As the mighty British Empire expanded and Mother England sent
forth soldiers, adventurers and government clerks, more and more
of her Christian sons returned home with Islamized penises.
Unfortunately, many did not return but instead bled to death as a
result of their foreskin amputation.  Phimosis, the condition of
a tight or unretractable prepuce, seemingly had a high incidence
among the English, making cavalier circumcisions by Moslem
swordsmen risky, and as far back as 1661, the Old London Company
realized that her many phimosed employees were in mortal danger.
Knowing it was impossible to protect British foreskins from
zealot Moghuls, the British governor of Madras proclaimed that
all applicants to the Company be "bodily examined" and if a cadet
could not "strip his yard" the company surgeon was obliged to
"clip ye skin entire".  Thus, in 1661, the first circumcision of
European Christians by European Christians was commenced, giving
impetus to three hundred years of routine circumcision in the
English speaking world.

The Old London Company records still exist giving explicit
details about who among her illustrious empire builders were
"clipcocks" and who were "pillcocks" (or, peelcocks;
uncircumcised).  These terms gave rise to generations of English
schoolboy humor and playful contention, not to mention curiosity,
between possessors or the two styles of "cocks".  For many
generations the "clipcocks", in the minority, suffered great
indignation.  Robert Clive, the hero in the British takeover of
India, was angered when his phimosed penis was circumcised by the
company surgeon; "By God, had I known I was to come out here to
be clipped I'd have forsaken pork and procured me a scullcap!"

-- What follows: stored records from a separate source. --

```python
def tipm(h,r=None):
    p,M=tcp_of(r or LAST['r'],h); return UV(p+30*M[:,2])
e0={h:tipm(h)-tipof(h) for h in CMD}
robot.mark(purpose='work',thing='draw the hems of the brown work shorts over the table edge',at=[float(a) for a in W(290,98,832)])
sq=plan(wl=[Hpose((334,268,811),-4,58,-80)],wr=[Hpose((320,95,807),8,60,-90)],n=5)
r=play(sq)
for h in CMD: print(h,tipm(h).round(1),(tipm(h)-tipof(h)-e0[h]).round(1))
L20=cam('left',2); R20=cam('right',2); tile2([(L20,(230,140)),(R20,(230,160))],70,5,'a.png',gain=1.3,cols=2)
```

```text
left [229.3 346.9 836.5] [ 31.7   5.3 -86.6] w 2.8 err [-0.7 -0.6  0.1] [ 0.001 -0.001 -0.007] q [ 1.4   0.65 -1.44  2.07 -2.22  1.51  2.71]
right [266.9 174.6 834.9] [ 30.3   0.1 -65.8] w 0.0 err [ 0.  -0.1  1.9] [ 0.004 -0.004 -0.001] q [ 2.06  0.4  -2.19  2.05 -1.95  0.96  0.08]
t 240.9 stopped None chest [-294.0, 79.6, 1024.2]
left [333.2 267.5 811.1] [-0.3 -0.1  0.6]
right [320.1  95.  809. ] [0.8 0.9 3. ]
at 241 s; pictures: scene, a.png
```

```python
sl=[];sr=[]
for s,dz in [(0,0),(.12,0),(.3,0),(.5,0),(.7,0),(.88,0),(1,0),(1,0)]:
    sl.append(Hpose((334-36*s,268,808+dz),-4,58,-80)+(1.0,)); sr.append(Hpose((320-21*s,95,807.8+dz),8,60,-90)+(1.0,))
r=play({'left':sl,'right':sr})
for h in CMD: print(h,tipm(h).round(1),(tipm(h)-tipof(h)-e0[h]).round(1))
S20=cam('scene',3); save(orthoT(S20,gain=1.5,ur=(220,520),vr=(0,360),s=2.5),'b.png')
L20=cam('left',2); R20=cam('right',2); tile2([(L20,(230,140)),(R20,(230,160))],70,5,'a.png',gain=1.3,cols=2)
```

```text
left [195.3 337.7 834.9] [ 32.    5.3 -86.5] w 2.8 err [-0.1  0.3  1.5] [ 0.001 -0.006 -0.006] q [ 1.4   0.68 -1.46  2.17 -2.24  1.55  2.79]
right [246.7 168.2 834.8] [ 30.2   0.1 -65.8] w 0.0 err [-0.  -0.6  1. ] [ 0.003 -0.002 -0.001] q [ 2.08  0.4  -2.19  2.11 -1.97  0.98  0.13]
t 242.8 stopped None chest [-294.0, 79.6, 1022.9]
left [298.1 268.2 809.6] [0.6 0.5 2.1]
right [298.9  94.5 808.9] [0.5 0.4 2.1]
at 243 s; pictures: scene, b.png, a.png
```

When taunted by the pillcock cadets in his own company Clive
"...did menace ye offending cadets with his pen-knife, asking who
should be the first in ye loss of his precious skin.''

By the early nineteenth century, however, the clipcock became
fashion among the British aristocracy, who wore it as a badge of
honor--proof of serving Throne and Empire in foreign service.